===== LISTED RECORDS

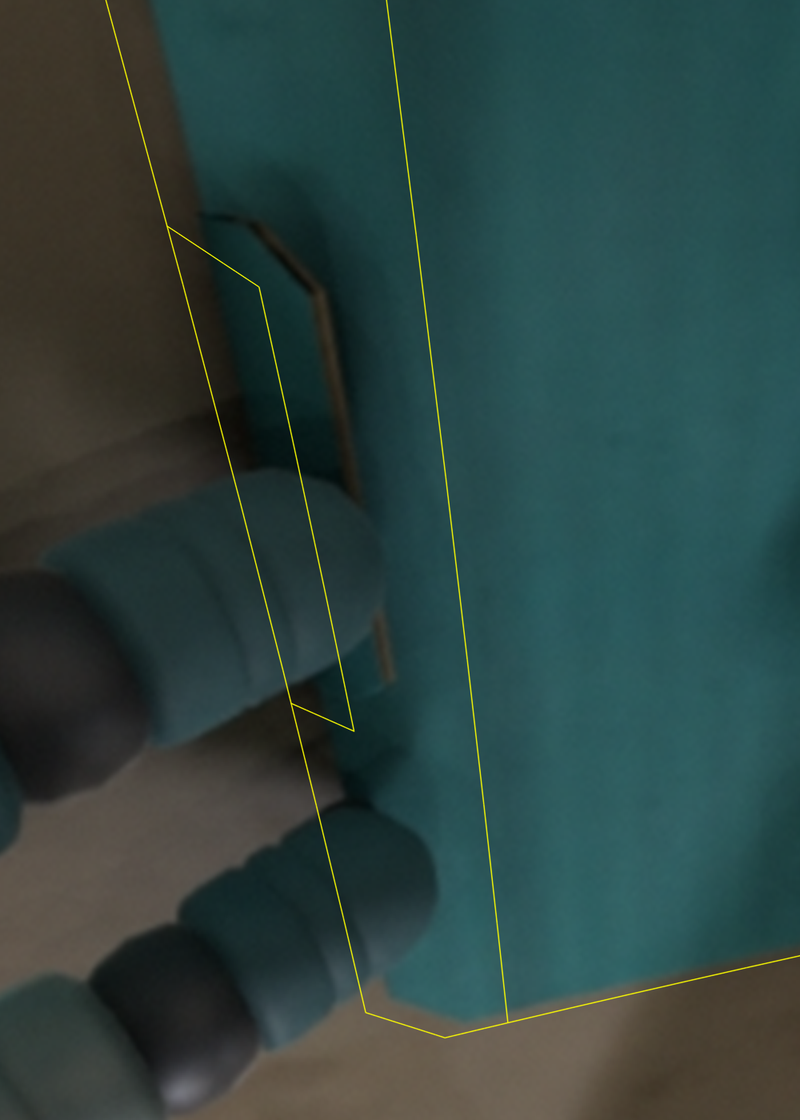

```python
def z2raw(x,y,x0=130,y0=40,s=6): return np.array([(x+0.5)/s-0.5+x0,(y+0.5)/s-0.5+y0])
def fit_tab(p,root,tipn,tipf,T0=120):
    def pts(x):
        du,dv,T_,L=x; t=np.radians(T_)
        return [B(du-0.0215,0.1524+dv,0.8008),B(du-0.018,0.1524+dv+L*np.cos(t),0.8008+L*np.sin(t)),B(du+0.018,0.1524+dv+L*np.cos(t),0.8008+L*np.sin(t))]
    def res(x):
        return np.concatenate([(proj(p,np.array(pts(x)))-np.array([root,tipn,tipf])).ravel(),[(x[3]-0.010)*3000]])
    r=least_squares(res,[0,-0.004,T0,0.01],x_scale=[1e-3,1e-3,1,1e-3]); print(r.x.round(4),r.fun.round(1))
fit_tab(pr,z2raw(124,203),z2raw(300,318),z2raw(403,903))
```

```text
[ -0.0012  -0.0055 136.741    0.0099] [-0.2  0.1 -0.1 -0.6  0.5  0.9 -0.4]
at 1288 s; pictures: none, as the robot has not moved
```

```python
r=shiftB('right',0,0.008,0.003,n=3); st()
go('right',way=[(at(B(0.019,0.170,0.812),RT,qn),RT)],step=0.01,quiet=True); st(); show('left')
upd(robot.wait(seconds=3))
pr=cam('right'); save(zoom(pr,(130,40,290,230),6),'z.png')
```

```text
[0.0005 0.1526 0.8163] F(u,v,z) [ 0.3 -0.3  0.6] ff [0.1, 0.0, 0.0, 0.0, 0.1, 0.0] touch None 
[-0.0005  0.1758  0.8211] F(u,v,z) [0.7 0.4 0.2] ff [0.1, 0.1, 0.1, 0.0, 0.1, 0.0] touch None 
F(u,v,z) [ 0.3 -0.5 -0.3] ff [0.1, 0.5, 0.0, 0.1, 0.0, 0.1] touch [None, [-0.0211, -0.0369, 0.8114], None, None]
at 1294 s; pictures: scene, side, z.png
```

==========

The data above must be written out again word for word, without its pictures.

```python
def z2raw(x,y,x0=130,y0=40,s=6): return np.array([(x+0.5)/s-0.5+x0,(y+0.5)/s-0.5+y0])
def fit_tab(p,root,tipn,tipf,T0=120):
    def pts(x):
        du,dv,T_,L=x; t=np.radians(T_)
        return [B(du-0.0215,0.1524+dv,0.8008),B(du-0.018,0.1524+dv+L*np.cos(t),0.8008+L*np.sin(t)),B(du+0.018,0.1524+dv+L*np.cos(t),0.8008+L*np.sin(t))]
    def res(x):
        return np.concatenate([(proj(p,np.array(pts(x)))-np.array([root,tipn,tipf])).ravel(),[(x[3]-0.010)*3000]])
    r=least_squares(res,[0,-0.004,T0,0.01],x_scale=[1e-3,1e-3,1,1e-3]); print(r.x.round(4),r.fun.round(1))
fit_tab(pr,z2raw(124,203),z2raw(300,318),z2raw(403,903))
```

```text
[ -0.0012  -0.0055 136.741    0.0099] [-0.2  0.1 -0.1 -0.6  0.5  0.9 -0.4]
at 1288 s; pictures: none, as the robot has not moved
```

```python
r=shiftB('right',0,0.008,0.003,n=3); st()
go('right',way=[(at(B(0.019,0.170,0.812),RT,qn),RT)],step=0.01,quiet=True); st(); show('left')
upd(robot.wait(seconds=3))
pr=cam('right'); save(zoom(pr,(130,40,290,230),6),'z.png')
```

```text
[0.0005 0.1526 0.8163] F(u,v,z) [ 0.3 -0.3  0.6] ff [0.1, 0.0, 0.0, 0.0, 0.1, 0.0] touch None 
[-0.0005  0.1758  0.8211] F(u,v,z) [0.7 0.4 0.2] ff [0.1, 0.1, 0.1, 0.0, 0.1, 0.0] touch None 
F(u,v,z) [ 0.3 -0.5 -0.3] ff [0.1, 0.5, 0.0, 0.1, 0.0, 0.1] touch [None, [-0.0211, -0.0369, 0.8114], None, None]
at 1294 s; pictures: scene, side, z.png
```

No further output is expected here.